The ingredients for fleshy fakery are, not surprisingly, fake. Most products contain some combination of isolated soy powder, acid-treated gluten, xanthan gum, and carrageenan (which comes from algae or seaweed) to name a few. Because their packages feature cartoon suns and farmers’ fields, we’re all convinced these science projects are actually food. But on closer inspection, they seem inedible. Soy wears the crown in the vegetarian protein empire. But for every heart-healthy label, there’s a skeptical scientist who argues that soy’s protein quality to its phytoestrogens to its mineral-blocking phytates might be worse for us than we’re told.
For every endorsement of soy starting with “studies suggest,” there’s an indictment that begins the same way. Before the Food and Drug Administration approved soy in 1999, two doctors from the administration called it a “two-edged sword” due to its isoflavones that increased estrogen levels in the human body. “People’s mentality with soy is that if a little is good, more must be better,” said Sudha Raj, a nutrition professor at Syracuse University. “We like to look to other cultures that eat soy and remark how healthy they are, but the truth is they are eating smaller quantities and processing it very differently than we do.”
It’s really strange that soy can be so quickly repackaged and re-engineered to imitate the food group its chief consumers abhor. The entry for meatless drumsticks on www.healthy-eating.com brags that they are “so much like chicken they even have skin.” Yum.

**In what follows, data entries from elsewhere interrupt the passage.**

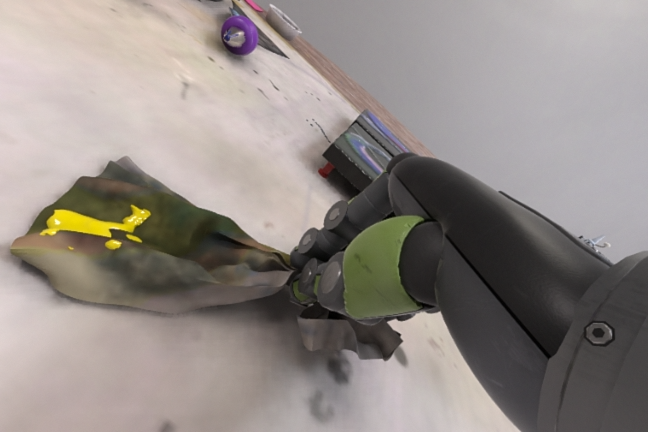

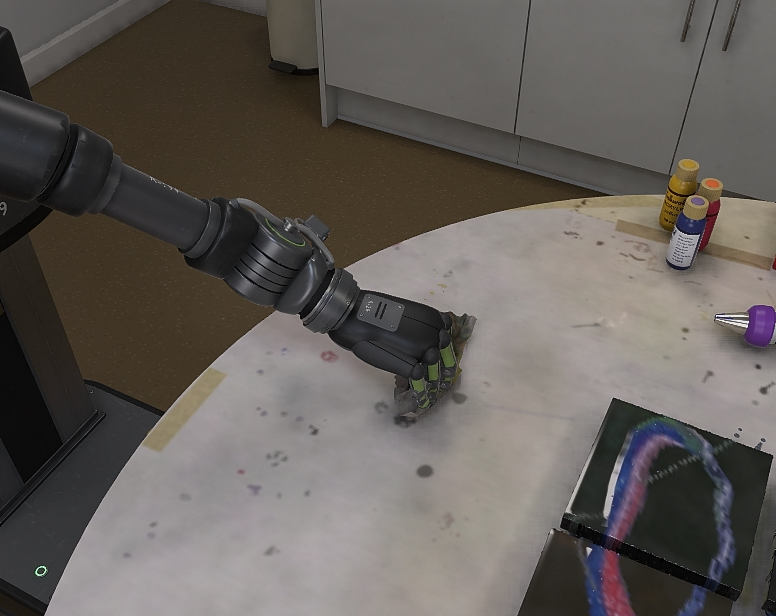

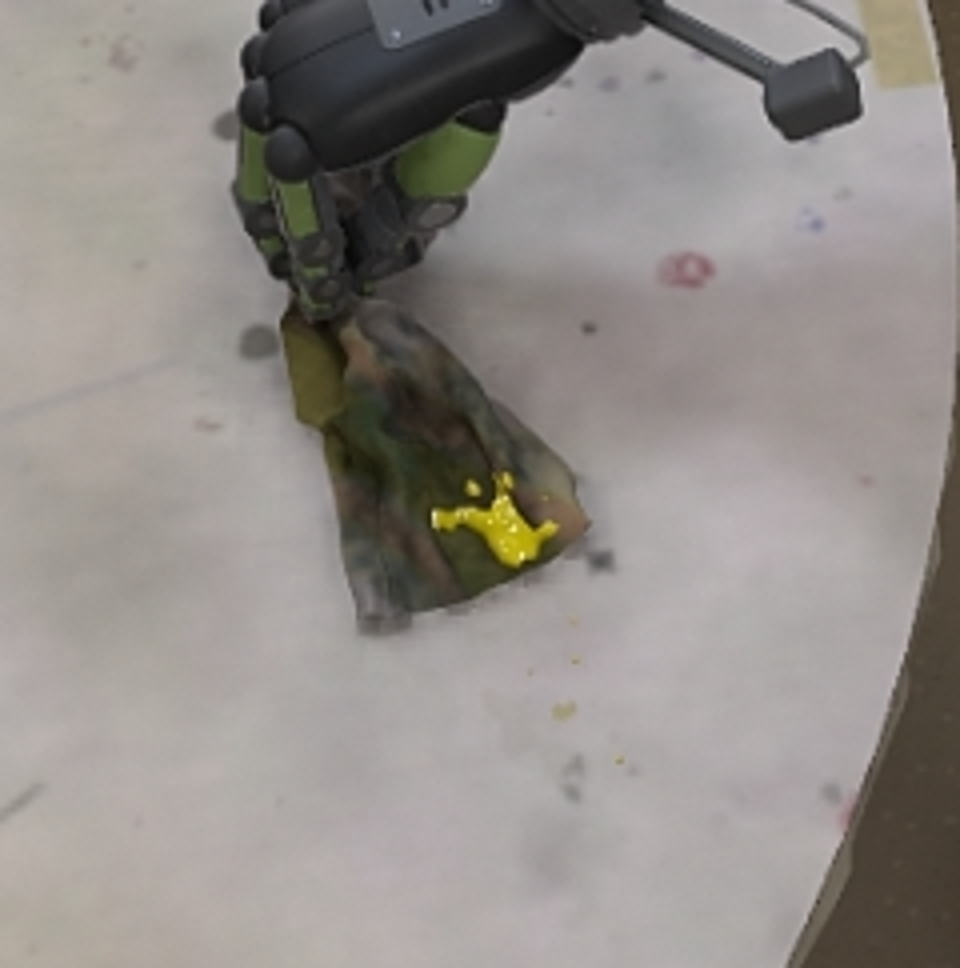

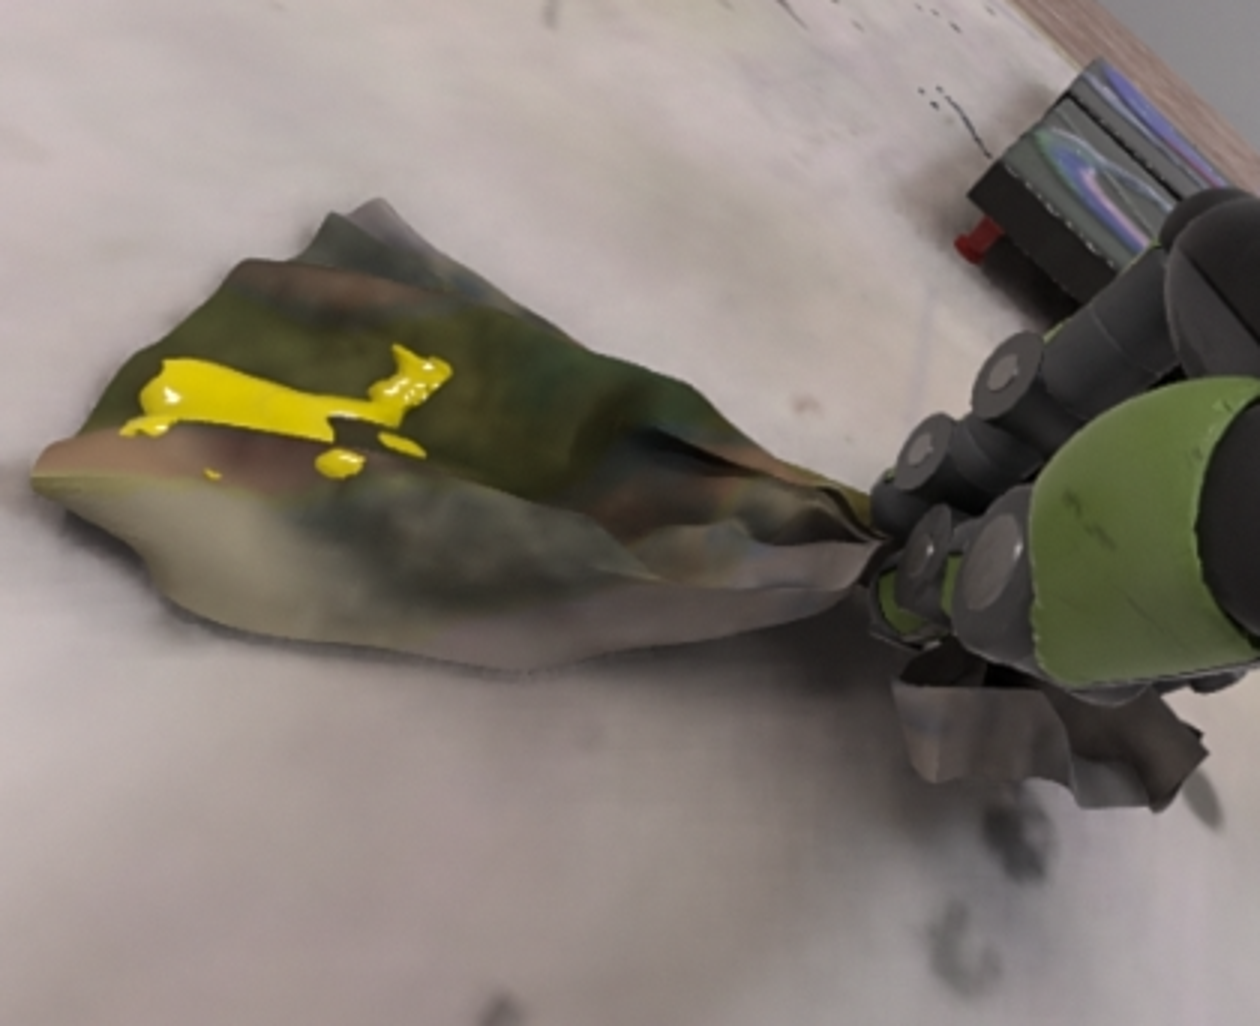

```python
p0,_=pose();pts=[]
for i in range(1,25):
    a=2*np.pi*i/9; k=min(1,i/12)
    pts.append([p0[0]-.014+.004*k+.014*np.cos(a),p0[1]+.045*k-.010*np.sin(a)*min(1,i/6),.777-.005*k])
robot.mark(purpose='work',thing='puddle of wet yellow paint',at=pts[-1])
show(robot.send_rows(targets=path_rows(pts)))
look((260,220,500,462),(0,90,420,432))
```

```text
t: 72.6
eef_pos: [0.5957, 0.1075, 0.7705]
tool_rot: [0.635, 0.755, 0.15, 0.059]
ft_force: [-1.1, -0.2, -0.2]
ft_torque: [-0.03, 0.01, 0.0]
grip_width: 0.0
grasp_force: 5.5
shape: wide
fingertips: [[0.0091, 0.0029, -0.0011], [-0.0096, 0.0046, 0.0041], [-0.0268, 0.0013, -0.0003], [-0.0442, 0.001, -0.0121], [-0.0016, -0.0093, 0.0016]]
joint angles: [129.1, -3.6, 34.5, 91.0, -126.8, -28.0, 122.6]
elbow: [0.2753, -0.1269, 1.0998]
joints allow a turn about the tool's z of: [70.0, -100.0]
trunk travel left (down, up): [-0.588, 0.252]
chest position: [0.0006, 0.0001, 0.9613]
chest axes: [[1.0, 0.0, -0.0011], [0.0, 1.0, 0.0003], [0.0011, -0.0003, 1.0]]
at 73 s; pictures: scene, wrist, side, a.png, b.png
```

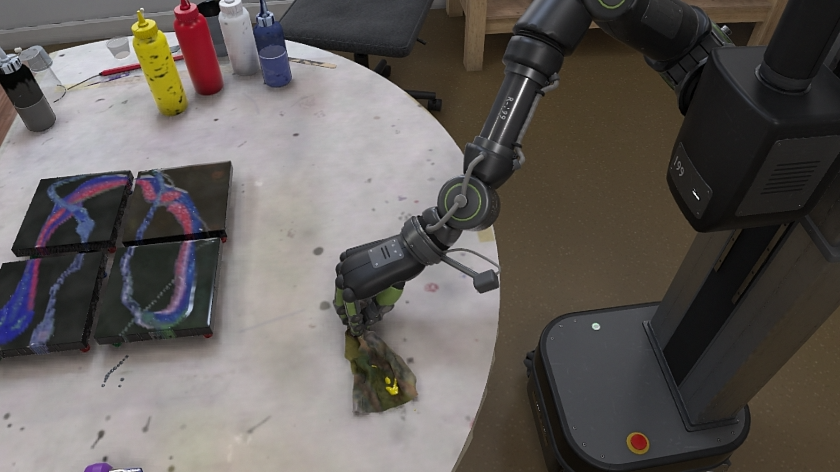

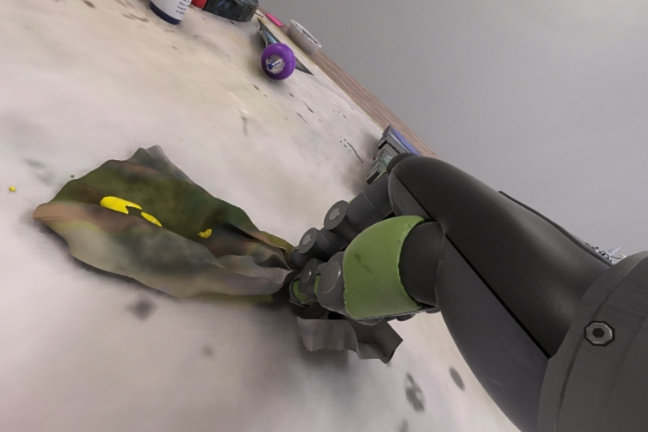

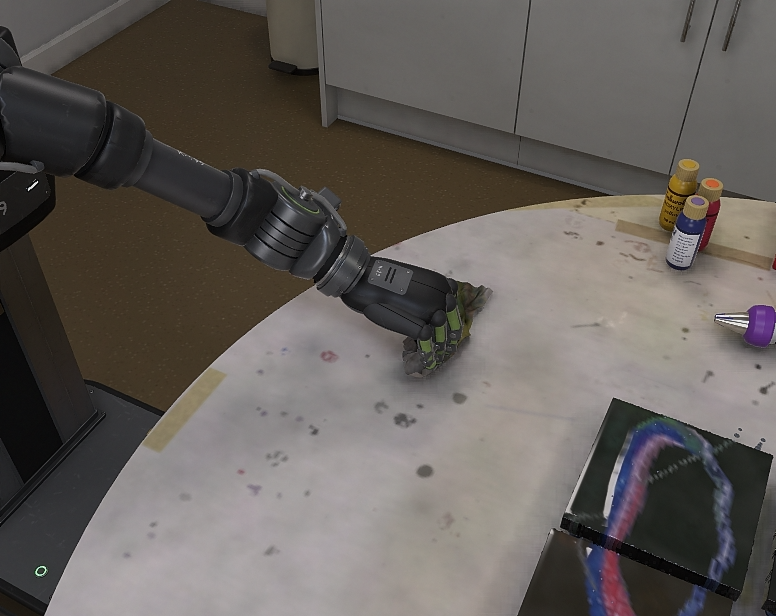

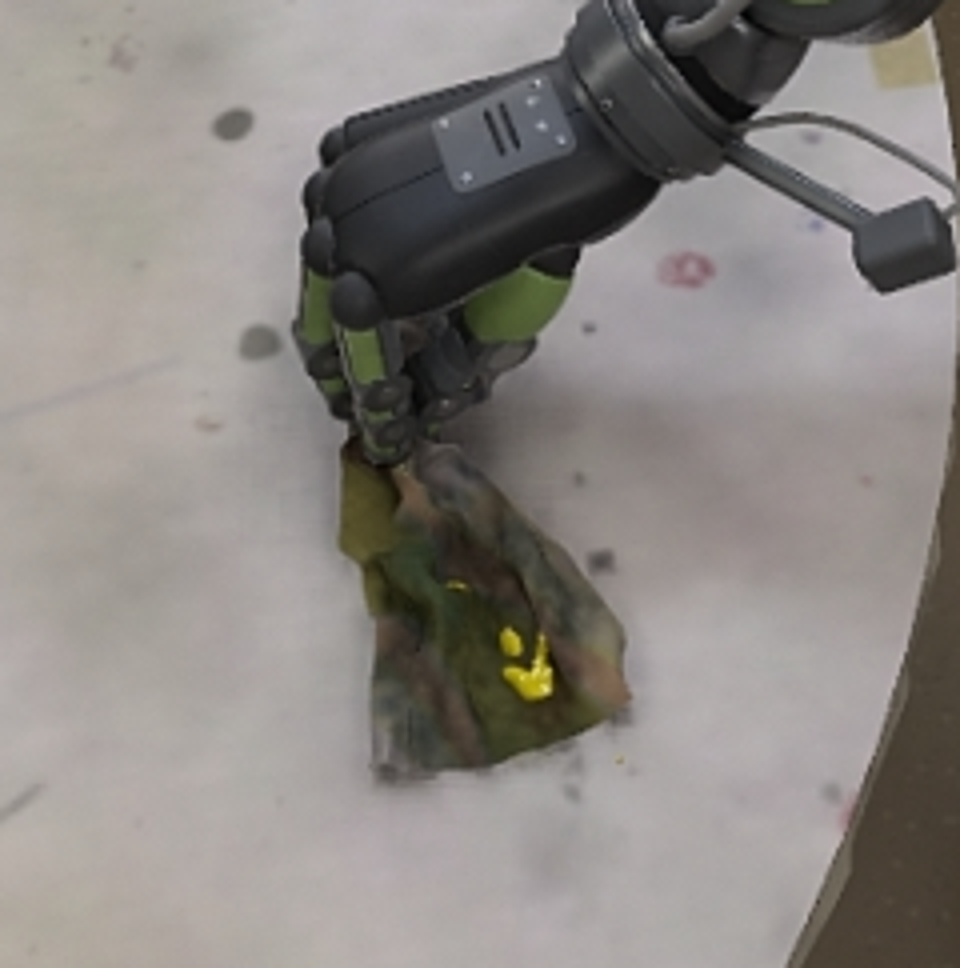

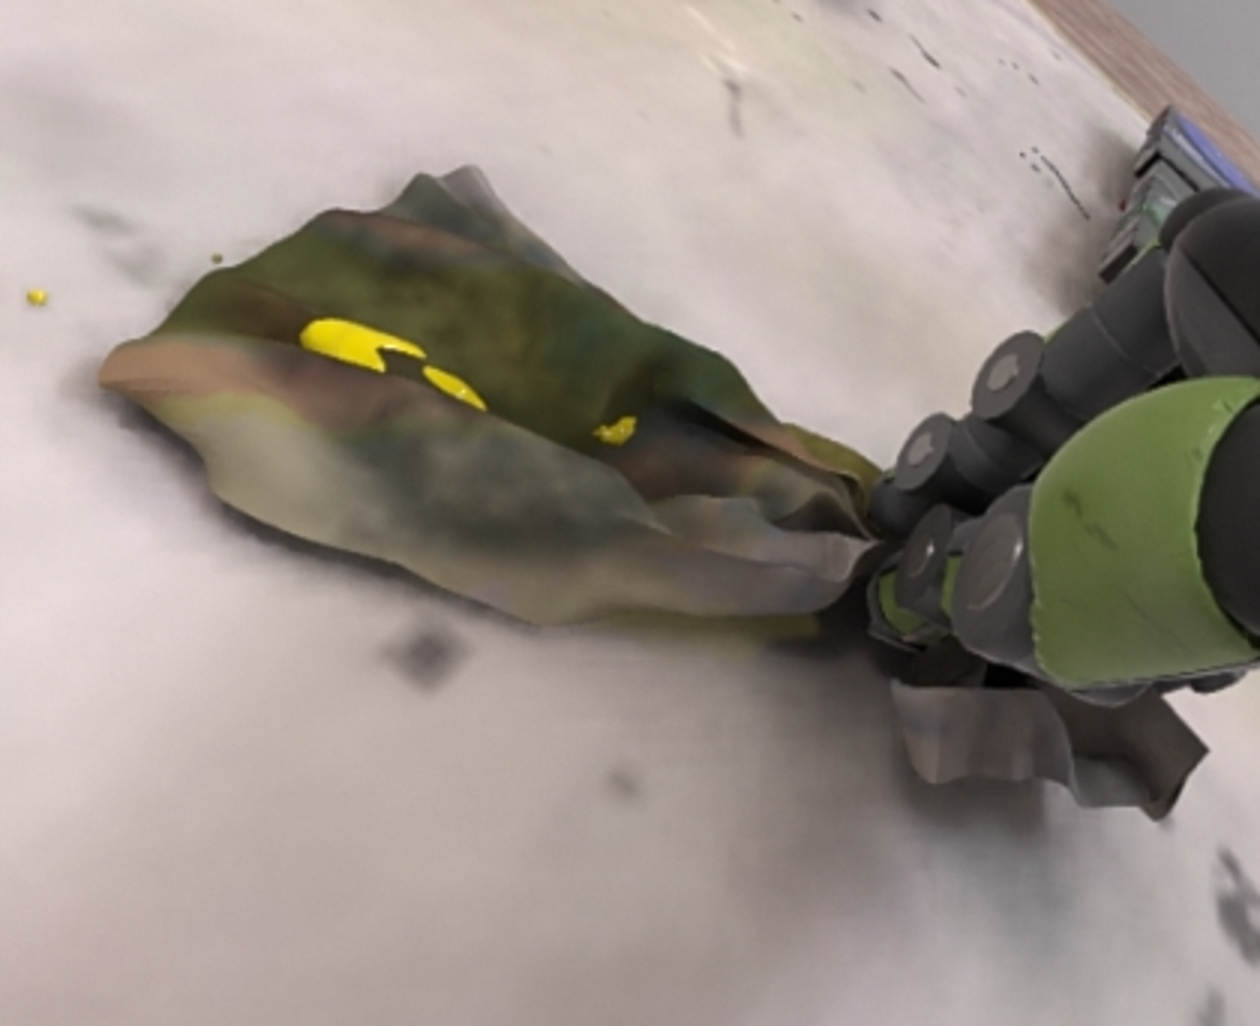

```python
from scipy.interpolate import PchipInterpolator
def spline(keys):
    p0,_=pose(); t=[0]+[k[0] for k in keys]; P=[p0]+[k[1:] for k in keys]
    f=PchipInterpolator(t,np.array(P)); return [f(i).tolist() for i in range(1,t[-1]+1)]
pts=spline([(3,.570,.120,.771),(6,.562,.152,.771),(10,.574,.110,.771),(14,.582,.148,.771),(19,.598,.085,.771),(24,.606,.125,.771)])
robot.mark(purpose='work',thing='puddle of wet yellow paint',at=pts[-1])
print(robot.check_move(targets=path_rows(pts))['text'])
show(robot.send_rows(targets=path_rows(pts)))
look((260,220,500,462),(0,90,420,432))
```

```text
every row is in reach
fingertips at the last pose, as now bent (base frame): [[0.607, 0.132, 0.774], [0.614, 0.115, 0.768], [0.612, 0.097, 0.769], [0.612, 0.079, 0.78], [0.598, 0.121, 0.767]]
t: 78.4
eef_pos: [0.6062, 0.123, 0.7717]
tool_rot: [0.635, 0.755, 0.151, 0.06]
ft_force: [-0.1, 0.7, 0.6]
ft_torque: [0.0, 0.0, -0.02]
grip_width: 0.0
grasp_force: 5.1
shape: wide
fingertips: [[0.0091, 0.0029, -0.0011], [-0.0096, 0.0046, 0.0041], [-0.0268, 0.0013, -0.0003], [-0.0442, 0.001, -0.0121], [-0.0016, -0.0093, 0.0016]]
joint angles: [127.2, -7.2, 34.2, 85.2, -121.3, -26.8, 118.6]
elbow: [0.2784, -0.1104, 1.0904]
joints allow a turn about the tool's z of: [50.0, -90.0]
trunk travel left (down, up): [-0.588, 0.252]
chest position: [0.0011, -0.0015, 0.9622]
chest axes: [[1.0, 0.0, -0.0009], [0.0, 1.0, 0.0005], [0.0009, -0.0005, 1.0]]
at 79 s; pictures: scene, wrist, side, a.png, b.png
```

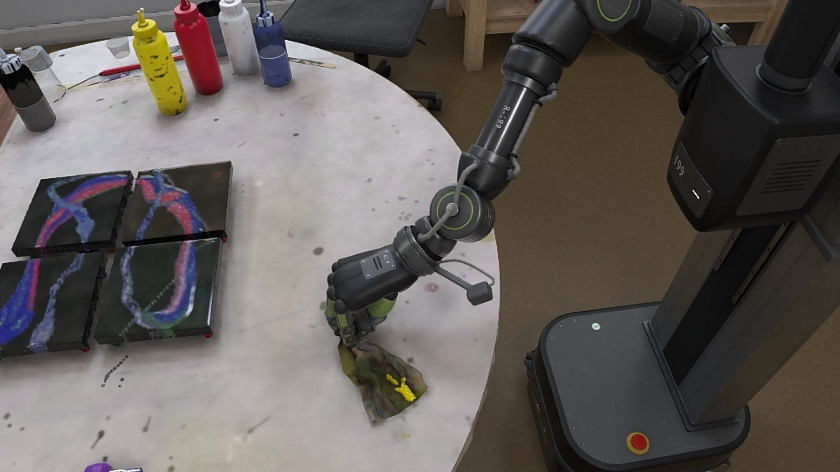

Local chef Debra Sorrentino suggested that a rising demand for convenience has pushed the trend toward packaged foods. “People always opt for easy,” she said. “They’re patronizing the products that are available instead of demanding higher quality.”
That’s my real beef. It’s not the animal rights folks who irk me, but the veg-head types who praise vegetarianism and then live on these processed products.
Dana Jacobi, a spokesperson for the Soyfoods Association of North America and the author of the cookbook The Joy of Soy, confirmed that soy bigwigs promote their products’ health benefits “purely for profit.”
So what’s a vegetarian or health nut to do? Well-known soy researcher Mark Messina recommends two servings of traditional soy foods like edamame, miso, or tempeh per day. This amount provides 15 grams of soy protein and a safe 50 milligrams of isoflavones. Common single-serving amounts of soy include half a cup of tofu, half a cup of roasted soy nuts, or eight ounces of soy milk.
While health food marketers are trying to convince us it’s a prime time to have our meat and not eat it too, they’re shoving junk food down our throats in myriad link-and-patty form. It all gets under my skin, which isn’t made of edible plastic composite. At least, not yet.